Si Fisher Sun et Verena Gotthardt, nos coups de cœur #471, s’inspirent toutes deux des scènes du quotidien, elles se distinguent néanmoins dans leur manière d’appréhender le médium. La première porte un grand intérêt pour le hors-champ tandis que la seconde se passionne pour la création et le devenir de l’image.
Fisher Sun
« Je n’aime pas être limitée par une forme établie. La plupart des gens pensent qu’une photographie n’est contenue que dans le cadre, mais l’image que nous créons se situe dans le monde en dehors du cadre. C’est quelque chose d’unique qui ne peut être remplacé », déclare Fisher Sun.

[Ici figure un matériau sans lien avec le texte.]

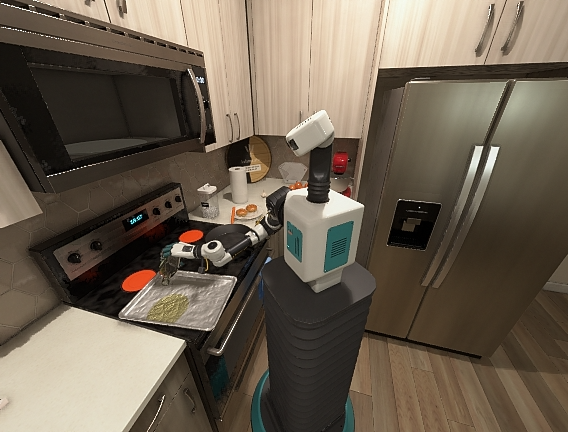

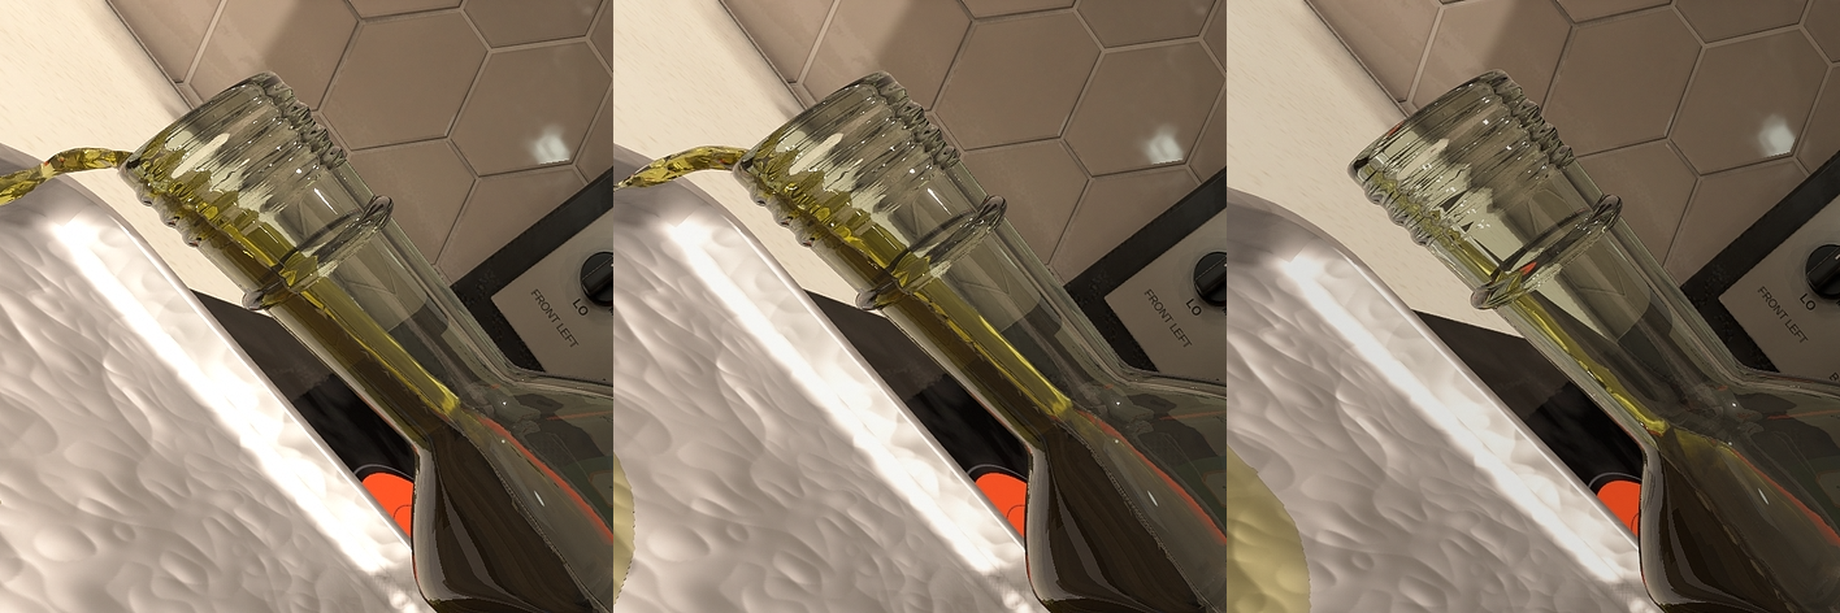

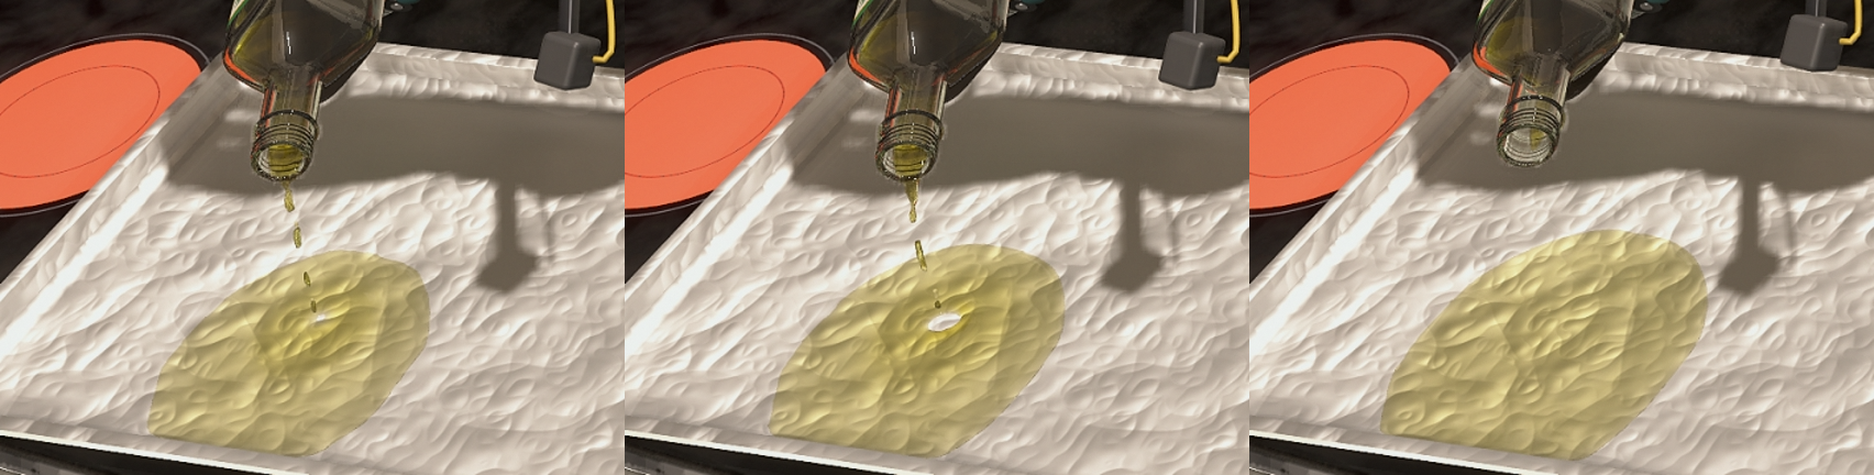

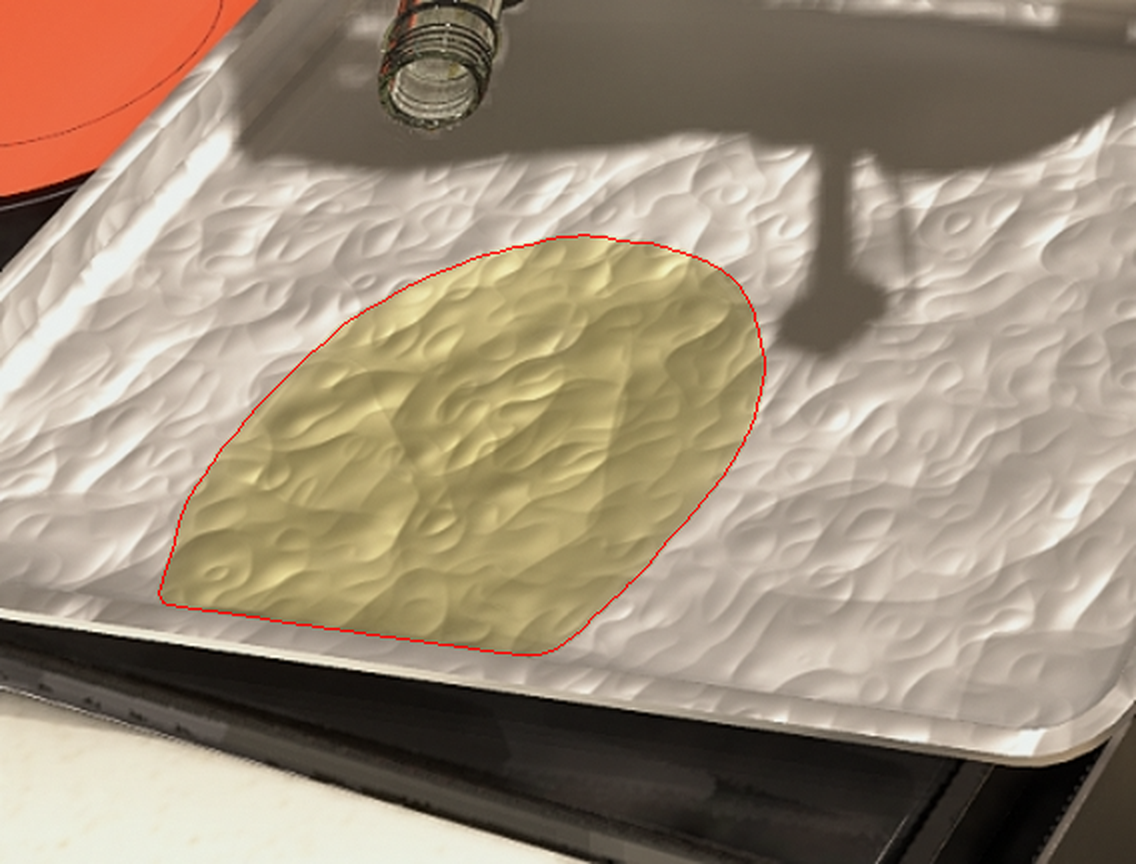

Diplômée en architecture, l’artiste taïwanaise trouve dans la photographie un refuge pour exprimer ses émotions et fuir la réalité. En 2020, faute de posséder un équipement haut de gamme, elle décide d’explorer le médium d’une autre manière, en utilisant la caméra de son téléphone portable. Depuis, elle shoote principalement avec son mobile et collabore notamment avec Apple. À travers les images de Fisher Sun, les flous artistiques et les différentes personnalités des modèles se confondent à ses thématiques de prédilection. « J’aime explorer la riche culture chinoise de mon pays, Taïwan, en me concentrant particulièrement sur la manière d’initier un plus grand nombre de personnes à la calligraphie, aux cultures indigènes, aux modes de vie… », précise-t-elle. De ses compositions émane un fort attrait pour la photographie de mode. Et pourtant, l’autrice puise son inspiration essentiellement dans le quotidien, au détour d’une balade en vélo, sans but précis, afin de laisser son esprit divaguer. « Dans le domaine du 8e art, ce n’est pas seulement le·a créateurice qui est essentiel·le, mais il est tout aussi vital de cultiver un public qui l’apprécie. Après tout, même un beau cheval a besoin de quelqu’un pour apprécier ses qualités, tout comme les plus grand·es artistes ont besoin d’un public qui comprenne les nuances de leurs œuvres. La culture des sensibilités esthétiques et des expériences émotionnelles de la beauté fait souvent défaut dans la société moderne », conclut-elle.
Verena Gotthardt
« Je suis devenue photographe en regardant les choses de près, en particulier mon environnement », commente Verena Gotthardt. Également écrivaine, l’artiste viennoise a toujours été fascinée par la création des images, qu’elles soient composées à l’aide d’un boîtier ou de mots, et par la manière dont elles défient le temps qui défile. « C’est vraiment l’acte d’observer qui a d’abord attiré mon attention. Attendre patiemment le bon moment, appuyer sur le déclencheur, attendre encore un peu et se laisser surprendre par le résultat qui est à chaque fois complètement différent du souvenir de la photographie que je pensais avoir prise… Tout ce processus m’intéresse », explique-t-elle. Dans une approche tournée vers l’exploration conceptuelle, elle saisit ainsi des instants à la volée. Dans des nuances sourdes, le flou s’apparente à un voilage qui habille les réminiscences diffuses. Mis bout à bout, les clichés donnent alors à voir quelques séquences des plus banales, qui rythment pourtant le quotidien de beaucoup d’entre nous. « J’aime le fait qu’avec le temps, la signification et même les intentions de ces images changent, mais qu’elles ne perdent jamais vraiment leur importance », étaye-t-elle.